General News Thursday December 9, 2010 07:01 —TRIS News Release

TRIS Rating Co., Ltd. has affirmed the company rating of Sri Trang Agro-Industry PLC (STA) at “BBB+” with “positive” outlook. The rating reflects the company’s leading market position in the natural rubber business, geographic diversity in terms of sales, strategies to partially mitigate price risk such as hedging and back-to-back buying and selling, in-depth knowledge of the natural rubber (NR) industry, and capable management. However, these strengths are partially offset by fluctuations in the price of natural rubber, and highly competitive market conditions. The rating also reflects STA’s high level of financial leverage, though this is partially mitigated by inventories which are both liquid and marketable.

The “positive” outlook reflects STA’s solid operating performance and stronger global market position. The company’s operating performance benefited from the up cycle in NR prices following a demand increase and a supply deficit during the past year. The rating may be upgraded if STA can establish a track record of profitability and FFO that can withstand NR price volatility. In addition, a strengthened capital structure will be a positive factor for the rating.

TRIS Rating reported that STA is a processor and trader of natural rubber. The company has 18 processing plants located in the southern and northeastern parts of Thailand and two plants in Indonesia. Total plant capacity is 802,964 tonnes per year. The company’s market share in the global NR industry in the first six months of 2010 was approximately 8.39%, up from 8.20% in the same period of the prior year. Total shipments in the first half of 2010 were 420,766 tonnes. Due to years of experience in the NR industry and well-rounded information on NR positions, the management has been able to manage the company through the peak and troughs of various business cycle while sustaining STA’s strong market position. Approximately 71% of its products are sold directly to tire manufacturers; nine of which are STA’s top 10 customers. Although sales are concentrated in a single industry, STA is fairly diversified in terms of geography and its customer base. The company also expanded its customer base to include small- and medium-sized tire manufacturers. Exports accounted for 81% of total sales in the first six months of 2010. Approximately 82% of export sales were to customers in Asia; mainly China, Singapore, India and Korea. About 11% and 7% of revenue came from customers in the United States and Europe, respectively.

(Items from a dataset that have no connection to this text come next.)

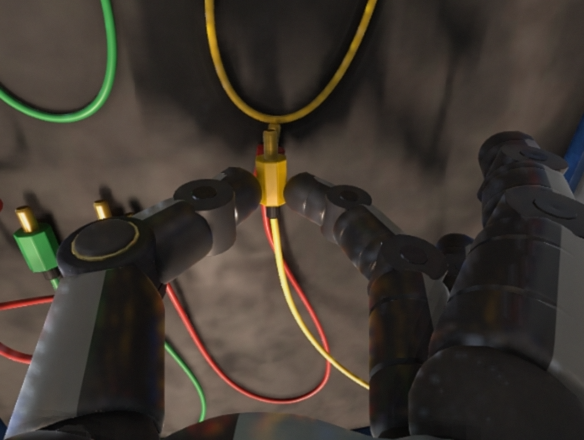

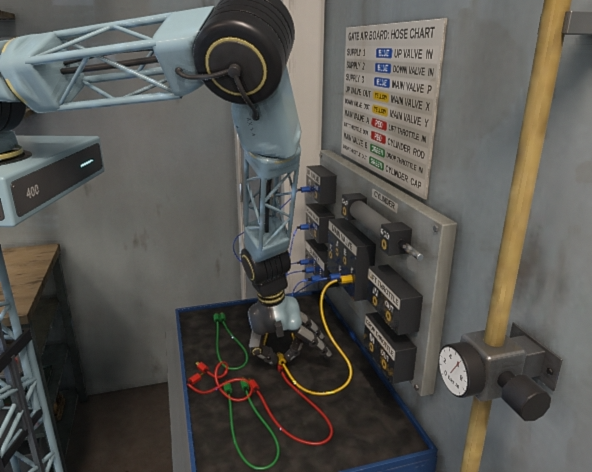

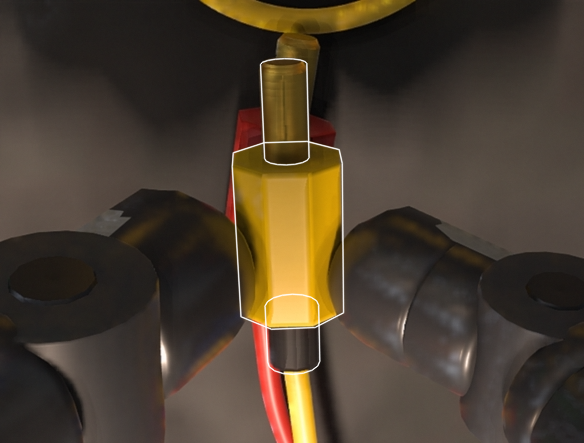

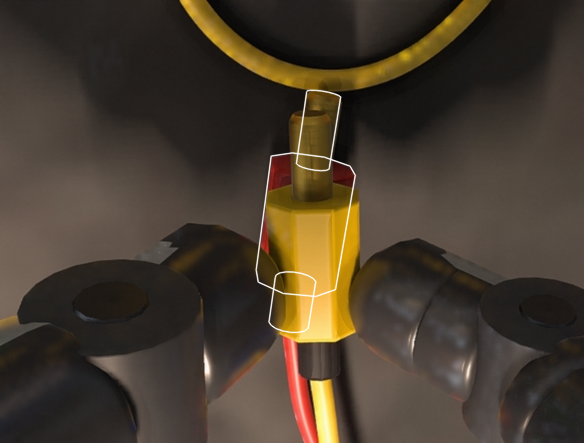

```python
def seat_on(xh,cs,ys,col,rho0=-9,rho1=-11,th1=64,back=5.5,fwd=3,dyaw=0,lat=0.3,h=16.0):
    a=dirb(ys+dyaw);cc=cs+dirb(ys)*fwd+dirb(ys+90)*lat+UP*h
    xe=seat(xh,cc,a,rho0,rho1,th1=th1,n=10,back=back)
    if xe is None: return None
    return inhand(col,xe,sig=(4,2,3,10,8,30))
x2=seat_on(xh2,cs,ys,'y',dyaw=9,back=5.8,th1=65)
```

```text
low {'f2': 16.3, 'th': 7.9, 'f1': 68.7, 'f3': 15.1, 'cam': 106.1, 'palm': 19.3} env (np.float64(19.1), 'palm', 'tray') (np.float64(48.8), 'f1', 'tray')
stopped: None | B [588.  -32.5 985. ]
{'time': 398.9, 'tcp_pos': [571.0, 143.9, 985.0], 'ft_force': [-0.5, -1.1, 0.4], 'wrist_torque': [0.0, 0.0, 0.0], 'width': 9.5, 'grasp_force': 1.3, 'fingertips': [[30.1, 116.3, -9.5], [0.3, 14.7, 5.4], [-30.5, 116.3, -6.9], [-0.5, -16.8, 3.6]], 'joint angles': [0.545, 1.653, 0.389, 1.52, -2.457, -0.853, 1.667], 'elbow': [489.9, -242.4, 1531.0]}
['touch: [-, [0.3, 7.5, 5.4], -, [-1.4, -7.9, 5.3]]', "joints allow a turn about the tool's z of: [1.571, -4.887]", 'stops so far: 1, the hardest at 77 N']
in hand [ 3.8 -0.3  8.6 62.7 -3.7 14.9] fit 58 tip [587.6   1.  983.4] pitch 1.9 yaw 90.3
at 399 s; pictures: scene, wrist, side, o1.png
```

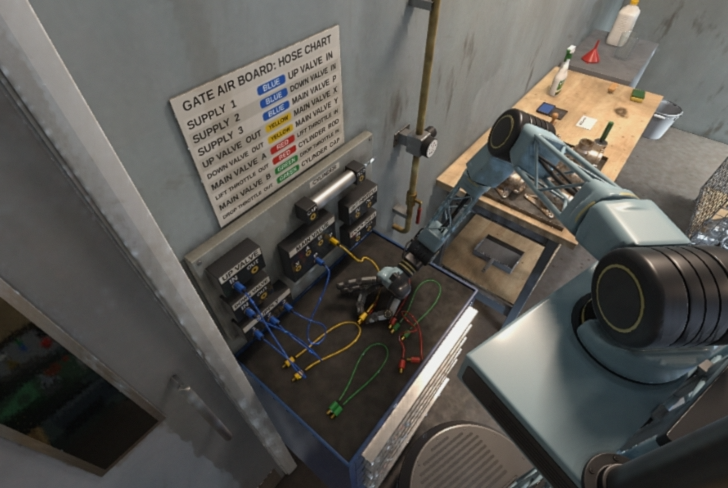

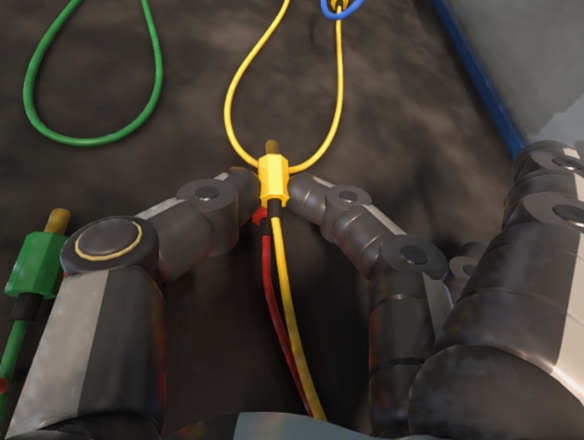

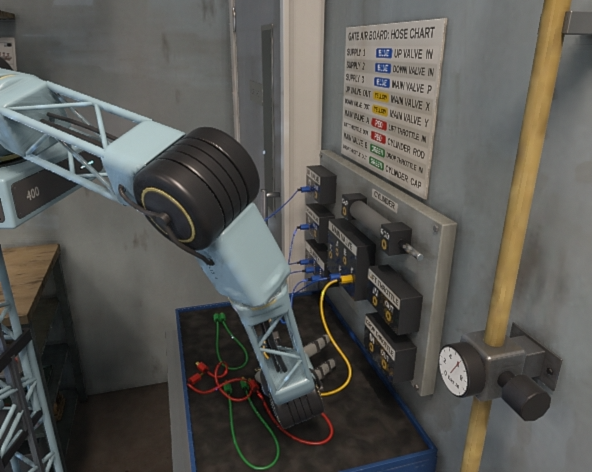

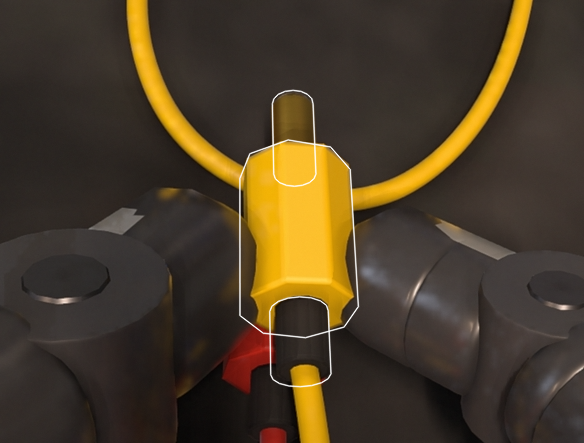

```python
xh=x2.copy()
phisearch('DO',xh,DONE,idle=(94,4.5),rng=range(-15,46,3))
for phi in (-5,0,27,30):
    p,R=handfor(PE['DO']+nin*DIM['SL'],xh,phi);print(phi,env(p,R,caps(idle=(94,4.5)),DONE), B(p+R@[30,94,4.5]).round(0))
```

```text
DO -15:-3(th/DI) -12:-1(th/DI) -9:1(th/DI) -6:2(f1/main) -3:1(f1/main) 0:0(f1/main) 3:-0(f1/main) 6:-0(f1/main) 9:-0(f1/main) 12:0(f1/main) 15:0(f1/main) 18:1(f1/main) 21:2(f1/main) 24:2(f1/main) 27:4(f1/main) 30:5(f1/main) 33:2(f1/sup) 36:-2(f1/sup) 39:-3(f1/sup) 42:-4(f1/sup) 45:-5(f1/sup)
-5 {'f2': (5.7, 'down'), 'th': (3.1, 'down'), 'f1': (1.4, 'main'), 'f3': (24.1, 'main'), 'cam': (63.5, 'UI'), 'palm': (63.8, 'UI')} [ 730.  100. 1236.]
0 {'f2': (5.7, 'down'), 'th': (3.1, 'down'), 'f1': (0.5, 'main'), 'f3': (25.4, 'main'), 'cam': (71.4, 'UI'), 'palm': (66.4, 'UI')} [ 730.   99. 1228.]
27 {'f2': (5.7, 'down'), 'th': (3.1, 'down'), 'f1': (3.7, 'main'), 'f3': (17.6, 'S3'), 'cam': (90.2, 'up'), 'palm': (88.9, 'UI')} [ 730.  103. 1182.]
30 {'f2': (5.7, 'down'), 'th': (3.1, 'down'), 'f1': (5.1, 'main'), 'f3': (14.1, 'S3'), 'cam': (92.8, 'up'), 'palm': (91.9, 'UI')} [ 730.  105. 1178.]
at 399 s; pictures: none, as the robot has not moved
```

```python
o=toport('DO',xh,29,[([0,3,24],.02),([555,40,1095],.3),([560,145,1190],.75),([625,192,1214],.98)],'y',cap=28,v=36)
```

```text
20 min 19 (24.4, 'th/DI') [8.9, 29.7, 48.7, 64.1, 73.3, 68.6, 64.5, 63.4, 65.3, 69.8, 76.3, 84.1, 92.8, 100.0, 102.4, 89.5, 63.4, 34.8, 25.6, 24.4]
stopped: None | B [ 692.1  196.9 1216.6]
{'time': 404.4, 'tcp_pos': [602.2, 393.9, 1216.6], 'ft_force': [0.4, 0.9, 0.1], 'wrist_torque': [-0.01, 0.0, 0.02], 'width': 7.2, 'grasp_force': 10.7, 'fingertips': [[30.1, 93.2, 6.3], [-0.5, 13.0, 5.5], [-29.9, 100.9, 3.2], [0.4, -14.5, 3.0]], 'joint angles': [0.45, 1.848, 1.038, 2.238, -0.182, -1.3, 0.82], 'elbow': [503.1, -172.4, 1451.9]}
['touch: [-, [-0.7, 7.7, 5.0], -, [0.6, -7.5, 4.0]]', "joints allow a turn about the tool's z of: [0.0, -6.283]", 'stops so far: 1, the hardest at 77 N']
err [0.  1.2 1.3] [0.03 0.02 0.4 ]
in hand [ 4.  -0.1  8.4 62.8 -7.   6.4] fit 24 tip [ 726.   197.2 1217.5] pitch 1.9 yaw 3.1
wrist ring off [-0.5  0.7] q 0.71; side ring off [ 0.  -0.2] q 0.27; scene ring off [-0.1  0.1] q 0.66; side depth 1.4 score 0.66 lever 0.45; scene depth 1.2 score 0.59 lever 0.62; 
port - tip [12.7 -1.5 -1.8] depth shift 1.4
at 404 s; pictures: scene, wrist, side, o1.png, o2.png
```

TRIS Rating said, the current world’s major NR producing nations are Thailand, Indonesia and Malaysia. In 2009, these three countries accounted for 67% of global production of 9.7 million tonnes. Thailand was the largest producer, with total production volume of 3.16 million tonnes, followed by Indonesia (2.44 million tonnes) and Malaysia (0.86 million tonnes). NR is used as a raw material in various industries, including tires, surgical gloves, condoms, and footwear. Global NR consumption has grown steadily during the past decade. However, in 2009, global NR consumption declined to 9.4 million tonnes, compared with 10.2 million tonnes in 2008. Demand for NR declined sharply in the fourth quarter of 2008. The drop was due to the automotive industry slump as a result of a near- worldwide credit crunch and economic downturn. A sharp decline in vehicle sales affected demand for tire. Tire manufacturers are by far the largest end-users of NR, as they consume approximately 70% of global production. It is expected that demand for NR will continue to grow in the medium term, underpinned by booming sales of vehicles in emerging markets, especially China and India, and a gradual economic recovery in developed countries.

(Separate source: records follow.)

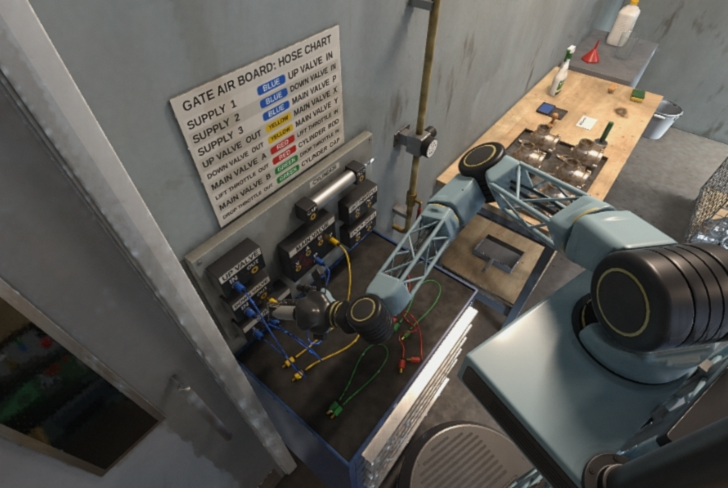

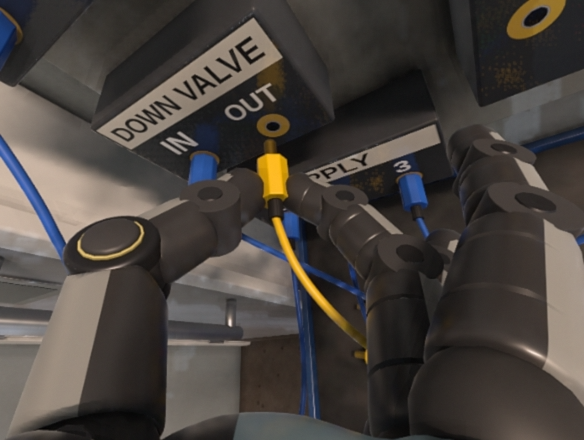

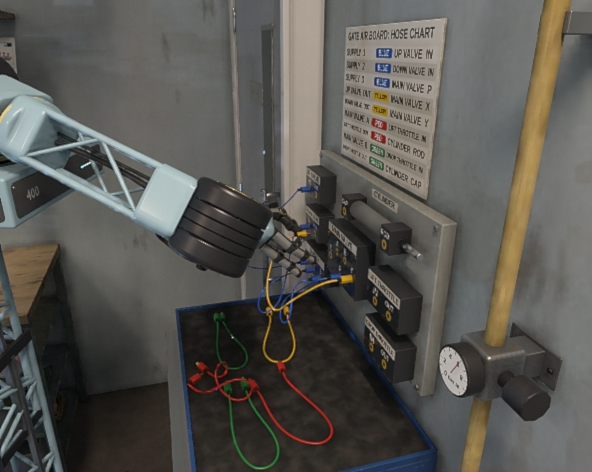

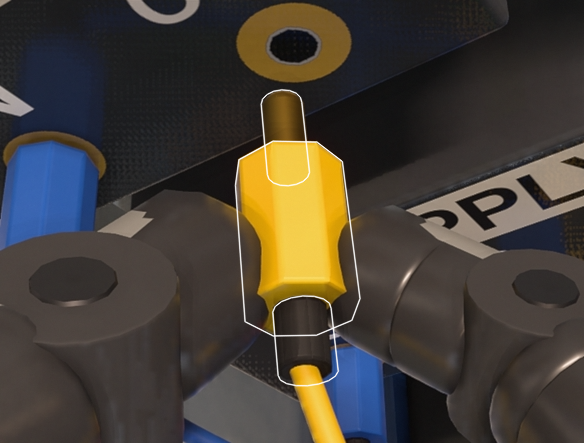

The NR processing industry is labor intensive. Raw material costs account for approximately 90%-95% of the processing costs. Processors are thus exposed to volatile NR prices, and as a result, earnings and cash flow tend to fluctuate. To mitigate price risk and stabilize earnings and cash flow, STA adjusted its marketing strategy to employ a back- to-back selling and buying strategy. The company also strives to have more direct contact with end-users and farmers. However, price risk is unavoidable during periods of high rubber price volatility.

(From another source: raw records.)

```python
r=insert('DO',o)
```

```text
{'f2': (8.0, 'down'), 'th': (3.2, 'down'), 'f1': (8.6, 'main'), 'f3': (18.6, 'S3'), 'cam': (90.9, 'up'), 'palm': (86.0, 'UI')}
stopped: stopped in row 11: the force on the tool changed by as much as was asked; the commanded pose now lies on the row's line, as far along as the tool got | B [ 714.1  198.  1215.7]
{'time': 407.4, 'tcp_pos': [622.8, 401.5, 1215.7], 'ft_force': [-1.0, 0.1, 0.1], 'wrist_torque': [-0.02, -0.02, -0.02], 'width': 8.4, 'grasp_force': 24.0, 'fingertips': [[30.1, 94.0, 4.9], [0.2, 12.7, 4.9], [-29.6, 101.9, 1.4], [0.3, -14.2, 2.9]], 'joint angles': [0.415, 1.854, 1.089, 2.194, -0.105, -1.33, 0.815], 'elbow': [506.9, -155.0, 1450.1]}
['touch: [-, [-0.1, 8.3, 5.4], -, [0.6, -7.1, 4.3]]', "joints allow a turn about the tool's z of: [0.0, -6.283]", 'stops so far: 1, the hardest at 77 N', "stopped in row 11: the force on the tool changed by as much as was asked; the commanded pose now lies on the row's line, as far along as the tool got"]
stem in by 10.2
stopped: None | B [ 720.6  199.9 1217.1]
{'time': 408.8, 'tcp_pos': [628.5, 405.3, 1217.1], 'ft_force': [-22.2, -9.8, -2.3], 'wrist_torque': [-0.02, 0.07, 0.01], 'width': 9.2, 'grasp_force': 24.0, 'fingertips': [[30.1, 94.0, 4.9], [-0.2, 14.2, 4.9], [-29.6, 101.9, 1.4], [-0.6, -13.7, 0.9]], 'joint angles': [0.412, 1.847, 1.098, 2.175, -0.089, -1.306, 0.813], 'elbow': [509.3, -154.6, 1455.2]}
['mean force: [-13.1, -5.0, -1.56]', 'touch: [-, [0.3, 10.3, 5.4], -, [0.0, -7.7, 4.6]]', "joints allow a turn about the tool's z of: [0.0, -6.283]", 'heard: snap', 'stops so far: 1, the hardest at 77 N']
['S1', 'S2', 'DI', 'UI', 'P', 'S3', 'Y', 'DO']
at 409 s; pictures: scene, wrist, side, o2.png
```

According to TRIS Rating, STA reported a favourable operating performance in the first nine months of 2010. Both sales and net profit hit record highs, underpinned by higher NR prices and a greater number of shipments. For the first nine months of 2010, the average Standard Thai Rubber 20 (STR20) price was Bt102.58 per kilogram (kg.), up by 61% from 2009. The price rise was due to the demand driven on top of fears of lower supply due to unfavorable weather conditions as well as currencies of the NR exporting nations appreciated against the US dollar. In terms of volume, STA’s shipments in the first nine months of 2010 were 633,321 tonnes, up by 98,494 tonnes from the same period of the prior year. The rise was mainly due to improving demand in the United States, Europe and robust demand in the domestic market. Operating margin before depreciation was 4.3%, up from 2% in 2009. With strong operating performance, lower interest rates and higher dividend income from subsidiaries, funds from operations (FFO) in the first nine months of 2010 surged to Bt3,161 million, almost three times the level in 2009. The earnings before interest, tax, depreciation and amortization (EBITDA) interest coverage ratio in the first nine months of 2010 improved to 14.27 times, compared with 6.05 times in the same period of the prior year.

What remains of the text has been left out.